Enter a bipartisan group of lawmakers, led by Rep. Ed Perlmutter (D-CO), who successfully attached
their green housing legislation to the climate bill that recently
cleared the House. Perlmutter and his co-sponsors took a victory lap of
sorts today at the Library of Congress as a Senate counterpart to their
plan was officially unveiled by Sen. Sheldon Whitehouse (D-RI).

The
green housing measure aims to promote sustainable development through
several channels. Transit-oriented development gets a substantial nod
via location-efficient mortgages (LEMs),
a brainchild of Fannie Mae that offers to count transportation savings
as part of a homeowner's income when approving a loan.
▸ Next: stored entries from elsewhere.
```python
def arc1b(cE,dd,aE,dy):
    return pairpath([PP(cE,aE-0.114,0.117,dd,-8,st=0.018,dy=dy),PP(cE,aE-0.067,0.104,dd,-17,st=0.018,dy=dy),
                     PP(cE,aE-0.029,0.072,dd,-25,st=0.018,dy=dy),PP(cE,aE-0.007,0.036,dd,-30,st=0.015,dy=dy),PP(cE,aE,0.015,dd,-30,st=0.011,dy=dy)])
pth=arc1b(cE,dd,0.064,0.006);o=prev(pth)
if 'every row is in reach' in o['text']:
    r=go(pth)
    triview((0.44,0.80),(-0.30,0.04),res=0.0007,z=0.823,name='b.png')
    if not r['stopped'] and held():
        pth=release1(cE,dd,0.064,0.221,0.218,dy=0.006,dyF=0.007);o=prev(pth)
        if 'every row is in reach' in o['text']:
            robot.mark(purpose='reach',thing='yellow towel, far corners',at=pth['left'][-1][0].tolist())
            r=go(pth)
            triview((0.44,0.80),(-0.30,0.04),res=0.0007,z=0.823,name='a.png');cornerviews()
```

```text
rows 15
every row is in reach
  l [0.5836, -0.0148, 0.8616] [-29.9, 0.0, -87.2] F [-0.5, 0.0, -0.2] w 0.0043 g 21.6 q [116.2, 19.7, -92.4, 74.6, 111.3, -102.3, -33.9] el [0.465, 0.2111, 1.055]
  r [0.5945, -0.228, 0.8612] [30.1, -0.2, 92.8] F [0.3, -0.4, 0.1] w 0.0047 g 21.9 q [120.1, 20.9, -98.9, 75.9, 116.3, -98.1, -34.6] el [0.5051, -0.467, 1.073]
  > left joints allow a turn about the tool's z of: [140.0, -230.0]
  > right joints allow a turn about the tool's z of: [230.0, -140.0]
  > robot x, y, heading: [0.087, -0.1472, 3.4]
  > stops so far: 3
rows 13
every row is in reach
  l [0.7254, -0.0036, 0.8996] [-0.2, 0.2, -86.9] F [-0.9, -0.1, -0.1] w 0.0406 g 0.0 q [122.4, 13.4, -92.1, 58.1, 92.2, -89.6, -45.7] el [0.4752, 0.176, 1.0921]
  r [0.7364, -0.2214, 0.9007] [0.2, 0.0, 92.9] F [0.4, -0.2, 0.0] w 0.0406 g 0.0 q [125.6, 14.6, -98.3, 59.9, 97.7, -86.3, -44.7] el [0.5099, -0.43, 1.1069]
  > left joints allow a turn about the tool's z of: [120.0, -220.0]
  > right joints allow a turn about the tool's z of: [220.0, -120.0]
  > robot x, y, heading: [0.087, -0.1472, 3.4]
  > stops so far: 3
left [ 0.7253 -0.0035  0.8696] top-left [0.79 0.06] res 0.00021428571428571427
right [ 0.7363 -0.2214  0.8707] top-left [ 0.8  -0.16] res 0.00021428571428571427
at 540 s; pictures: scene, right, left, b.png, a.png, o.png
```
LEMs, therefore,
help make transit access easier for first-time, urban, and lower-income
buyers.

People who take out LEMs have a lower-than-average
risk of default, Perlmutter said today, "because they have better
control over costs."

His legislation would ask the
Federal Housing Administration to insure 50,000 LEMs and
energy-efficient mortgages, or EEMs, (in which energy savings can help
offset homeowners' income) by 2012. The bill also requires Fannie Mae
and Freddie Mac to work on underwriting standards that would help make
LEMs and EEMs more commonplace.

"Too many Americans are
forced to drive until they qualify, to buy homes further and further
from their jobs -- the result is more congestion, more emissions from
cars, and more sprawl," said American Institute of Architects CEO
Christine McEntee, a longtime backer of the bill.

Other provisions in the legislation reflect an ethos of empowering renters and homeowners alike to avoid over-consumption.

Congress has long favored aid programs that essentially subsidize traditional energy use, but Perlmutter's proposal would start to incentivize more sustainable living.

To
help put solar panels and other clean energy generators within reach
for everyone, the bill would set up a program to expedite five-year
leases of equipment and offer government-insured loans for homeowners
to purchase their energy generators when those leases expire.

To
help low-income residents save money by weatherizing and retrofitting
their homes, the bill would create an energy-efficiency block grant
program modeled on HUD's successful community development block grants.

The biggest hurdle the bill faces is the same one confronting the Senate's broader climate legislation: an all-but-certain GOP filibuster threat that could pull off enough coal-state Democrats to sink the effort for good.

But
with Whitehouse joined by two powerful Democrats on his Senate version,
Robert Menendez (NJ) and Charles Schumer (NY), there's reason to
believe that Congress could make faster progress on "sustainable
communities" than the Obama administration.